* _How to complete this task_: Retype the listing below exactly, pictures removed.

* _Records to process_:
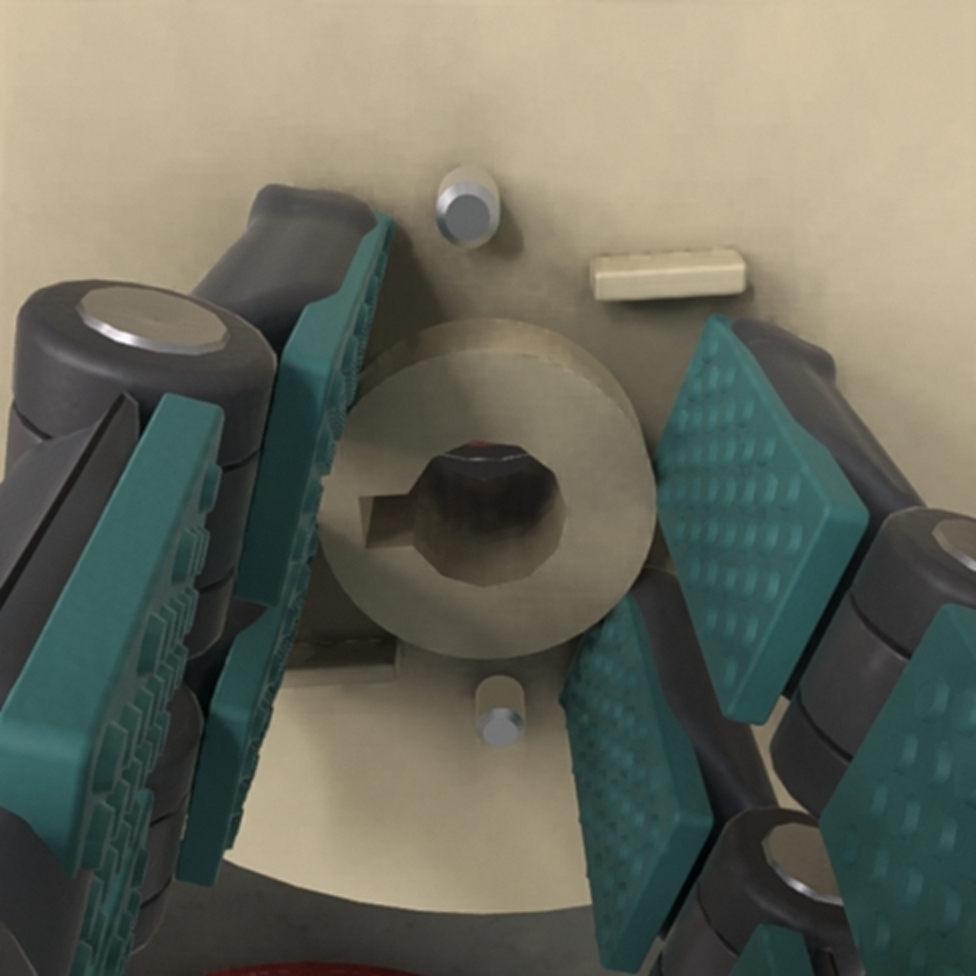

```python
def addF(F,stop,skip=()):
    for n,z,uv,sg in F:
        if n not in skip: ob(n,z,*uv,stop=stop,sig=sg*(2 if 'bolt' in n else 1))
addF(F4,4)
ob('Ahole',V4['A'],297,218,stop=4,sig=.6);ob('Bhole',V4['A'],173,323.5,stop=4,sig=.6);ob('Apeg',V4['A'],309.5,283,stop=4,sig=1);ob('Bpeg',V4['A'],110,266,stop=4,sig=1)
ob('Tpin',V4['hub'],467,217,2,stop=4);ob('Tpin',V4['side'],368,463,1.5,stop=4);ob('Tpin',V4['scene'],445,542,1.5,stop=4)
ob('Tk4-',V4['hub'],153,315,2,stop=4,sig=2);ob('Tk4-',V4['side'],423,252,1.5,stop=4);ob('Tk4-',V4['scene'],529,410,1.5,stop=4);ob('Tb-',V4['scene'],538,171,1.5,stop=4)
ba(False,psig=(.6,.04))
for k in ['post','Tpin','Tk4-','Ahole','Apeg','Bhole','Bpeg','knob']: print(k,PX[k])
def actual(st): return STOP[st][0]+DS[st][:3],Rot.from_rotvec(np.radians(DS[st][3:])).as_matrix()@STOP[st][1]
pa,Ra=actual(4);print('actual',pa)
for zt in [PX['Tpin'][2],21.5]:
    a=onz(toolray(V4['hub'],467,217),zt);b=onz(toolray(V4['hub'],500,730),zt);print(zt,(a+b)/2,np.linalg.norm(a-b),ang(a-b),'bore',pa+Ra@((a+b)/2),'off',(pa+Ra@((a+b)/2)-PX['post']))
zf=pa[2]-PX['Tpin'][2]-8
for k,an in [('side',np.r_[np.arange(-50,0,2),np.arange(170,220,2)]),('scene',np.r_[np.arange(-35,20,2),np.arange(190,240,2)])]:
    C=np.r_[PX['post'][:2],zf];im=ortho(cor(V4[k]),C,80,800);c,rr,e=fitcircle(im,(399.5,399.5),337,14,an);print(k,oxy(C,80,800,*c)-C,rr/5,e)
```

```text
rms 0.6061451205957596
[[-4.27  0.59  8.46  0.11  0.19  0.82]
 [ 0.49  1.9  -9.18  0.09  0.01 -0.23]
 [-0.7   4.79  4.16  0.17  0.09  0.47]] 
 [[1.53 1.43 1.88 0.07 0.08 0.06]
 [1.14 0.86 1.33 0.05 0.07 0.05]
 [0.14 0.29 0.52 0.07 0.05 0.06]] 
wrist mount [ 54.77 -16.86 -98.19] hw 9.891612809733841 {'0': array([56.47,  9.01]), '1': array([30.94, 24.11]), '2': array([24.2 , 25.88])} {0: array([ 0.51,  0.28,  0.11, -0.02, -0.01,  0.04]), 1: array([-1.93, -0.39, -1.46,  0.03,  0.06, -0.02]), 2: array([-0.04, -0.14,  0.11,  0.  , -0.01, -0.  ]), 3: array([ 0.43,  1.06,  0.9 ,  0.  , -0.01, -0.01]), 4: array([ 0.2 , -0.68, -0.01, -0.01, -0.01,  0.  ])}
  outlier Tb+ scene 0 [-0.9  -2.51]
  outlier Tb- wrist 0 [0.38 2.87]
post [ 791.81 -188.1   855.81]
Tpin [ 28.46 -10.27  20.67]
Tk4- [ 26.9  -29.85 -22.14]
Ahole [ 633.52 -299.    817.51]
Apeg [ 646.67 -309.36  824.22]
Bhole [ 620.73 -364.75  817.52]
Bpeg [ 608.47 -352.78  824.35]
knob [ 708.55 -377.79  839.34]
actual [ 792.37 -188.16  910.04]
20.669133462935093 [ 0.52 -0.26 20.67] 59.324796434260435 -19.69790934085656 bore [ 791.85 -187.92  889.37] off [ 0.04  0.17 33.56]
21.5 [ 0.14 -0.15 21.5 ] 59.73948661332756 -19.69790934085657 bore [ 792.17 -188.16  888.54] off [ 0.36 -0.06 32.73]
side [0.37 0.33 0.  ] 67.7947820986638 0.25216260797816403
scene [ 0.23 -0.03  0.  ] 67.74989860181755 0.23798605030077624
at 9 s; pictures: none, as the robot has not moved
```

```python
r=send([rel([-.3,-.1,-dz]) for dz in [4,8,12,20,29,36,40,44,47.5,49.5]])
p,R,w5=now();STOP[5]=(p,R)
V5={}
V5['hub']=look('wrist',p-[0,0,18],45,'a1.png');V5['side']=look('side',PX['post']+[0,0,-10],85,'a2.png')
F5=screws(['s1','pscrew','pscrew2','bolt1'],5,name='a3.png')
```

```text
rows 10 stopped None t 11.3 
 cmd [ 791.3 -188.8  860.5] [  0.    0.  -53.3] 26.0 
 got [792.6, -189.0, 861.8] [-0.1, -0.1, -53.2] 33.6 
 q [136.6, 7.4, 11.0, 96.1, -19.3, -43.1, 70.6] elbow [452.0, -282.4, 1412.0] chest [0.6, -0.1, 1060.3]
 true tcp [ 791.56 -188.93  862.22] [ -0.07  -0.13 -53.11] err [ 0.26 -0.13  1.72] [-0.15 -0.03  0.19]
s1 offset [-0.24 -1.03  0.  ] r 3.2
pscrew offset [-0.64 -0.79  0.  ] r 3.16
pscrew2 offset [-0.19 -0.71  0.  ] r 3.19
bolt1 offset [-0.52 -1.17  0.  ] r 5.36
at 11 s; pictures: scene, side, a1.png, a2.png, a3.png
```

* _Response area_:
```python
def addF(F,stop,skip=()):
    for n,z,uv,sg in F:
        if n not in skip: ob(n,z,*uv,stop=stop,sig=sg*(2 if 'bolt' in n else 1))
addF(F4,4)
ob('Ahole',V4['A'],297,218,stop=4,sig=.6);ob('Bhole',V4['A'],173,323.5,stop=4,sig=.6);ob('Apeg',V4['A'],309.5,283,stop=4,sig=1);ob('Bpeg',V4['A'],110,266,stop=4,sig=1)
ob('Tpin',V4['hub'],467,217,2,stop=4);ob('Tpin',V4['side'],368,463,1.5,stop=4);ob('Tpin',V4['scene'],445,542,1.5,stop=4)
ob('Tk4-',V4['hub'],153,315,2,stop=4,sig=2);ob('Tk4-',V4['side'],423,252,1.5,stop=4);ob('Tk4-',V4['scene'],529,410,1.5,stop=4);ob('Tb-',V4['scene'],538,171,1.5,stop=4)
ba(False,psig=(.6,.04))
for k in ['post','Tpin','Tk4-','Ahole','Apeg','Bhole','Bpeg','knob']: print(k,PX[k])
def actual(st): return STOP[st][0]+DS[st][:3],Rot.from_rotvec(np.radians(DS[st][3:])).as_matrix()@STOP[st][1]
pa,Ra=actual(4);print('actual',pa)
for zt in [PX['Tpin'][2],21.5]:
    a=onz(toolray(V4['hub'],467,217),zt);b=onz(toolray(V4['hub'],500,730),zt);print(zt,(a+b)/2,np.linalg.norm(a-b),ang(a-b),'bore',pa+Ra@((a+b)/2),'off',(pa+Ra@((a+b)/2)-PX['post']))
zf=pa[2]-PX['Tpin'][2]-8
for k,an in [('side',np.r_[np.arange(-50,0,2),np.arange(170,220,2)]),('scene',np.r_[np.arange(-35,20,2),np.arange(190,240,2)])]:
    C=np.r_[PX['post'][:2],zf];im=ortho(cor(V4[k]),C,80,800);c,rr,e=fitcircle(im,(399.5,399.5),337,14,an);print(k,oxy(C,80,800,*c)-C,rr/5,e)
```

```text
rms 0.6061451205957596
[[-4.27  0.59  8.46  0.11  0.19  0.82]
 [ 0.49  1.9  -9.18  0.09  0.01 -0.23]
 [-0.7   4.79  4.16  0.17  0.09  0.47]] 
 [[1.53 1.43 1.88 0.07 0.08 0.06]
 [1.14 0.86 1.33 0.05 0.07 0.05]
 [0.14 0.29 0.52 0.07 0.05 0.06]] 
wrist mount [ 54.77 -16.86 -98.19] hw 9.891612809733841 {'0': array([56.47,  9.01]), '1': array([30.94, 24.11]), '2': array([24.2 , 25.88])} {0: array([ 0.51,  0.28,  0.11, -0.02, -0.01,  0.04]), 1: array([-1.93, -0.39, -1.46,  0.03,  0.06, -0.02]), 2: array([-0.04, -0.14,  0.11,  0.  , -0.01, -0.  ]), 3: array([ 0.43,  1.06,  0.9 ,  0.  , -0.01, -0.01]), 4: array([ 0.2 , -0.68, -0.01, -0.01, -0.01,  0.  ])}
  outlier Tb+ scene 0 [-0.9  -2.51]
  outlier Tb- wrist 0 [0.38 2.87]
post [ 791.81 -188.1   855.81]
Tpin [ 28.46 -10.27  20.67]
Tk4- [ 26.9  -29.85 -22.14]
Ahole [ 633.52 -299.    817.51]
Apeg [ 646.67 -309.36  824.22]
Bhole [ 620.73 -364.75  817.52]
Bpeg [ 608.47 -352.78  824.35]
knob [ 708.55 -377.79  839.34]
actual [ 792.37 -188.16  910.04]
20.669133462935093 [ 0.52 -0.26 20.67] 59.324796434260435 -19.69790934085656 bore [ 791.85 -187.92  889.37] off [ 0.04  0.17 33.56]
21.5 [ 0.14 -0.15 21.5 ] 59.73948661332756 -19.69790934085657 bore [ 792.17 -188.16  888.54] off [ 0.36 -0.06 32.73]
side [0.37 0.33 0.  ] 67.7947820986638 0.25216260797816403
scene [ 0.23 -0.03  0.  ] 67.74989860181755 0.23798605030077624
at 9 s; pictures: none, as the robot has not moved
```

```python
r=send([rel([-.3,-.1,-dz]) for dz in [4,8,12,20,29,36,40,44,47.5,49.5]])
p,R,w5=now();STOP[5]=(p,R)
V5={}
V5['hub']=look('wrist',p-[0,0,18],45,'a1.png');V5['side']=look('side',PX['post']+[0,0,-10],85,'a2.png')
F5=screws(['s1','pscrew','pscrew2','bolt1'],5,name='a3.png')
```

```text
rows 10 stopped None t 11.3 
 cmd [ 791.3 -188.8  860.5] [  0.    0.  -53.3] 26.0 
 got [792.6, -189.0, 861.8] [-0.1, -0.1, -53.2] 33.6 
 q [136.6, 7.4, 11.0, 96.1, -19.3, -43.1, 70.6] elbow [452.0, -282.4, 1412.0] chest [0.6, -0.1, 1060.3]
 true tcp [ 791.56 -188.93  862.22] [ -0.07  -0.13 -53.11] err [ 0.26 -0.13  1.72] [-0.15 -0.03  0.19]
s1 offset [-0.24 -1.03  0.  ] r 3.2
pscrew offset [-0.64 -0.79  0.  ] r 3.16
pscrew2 offset [-0.19 -0.71  0.  ] r 3.19
bolt1 offset [-0.52 -1.17  0.  ] r 5.36
at 11 s; pictures: scene, side, a1.png, a2.png, a3.png
```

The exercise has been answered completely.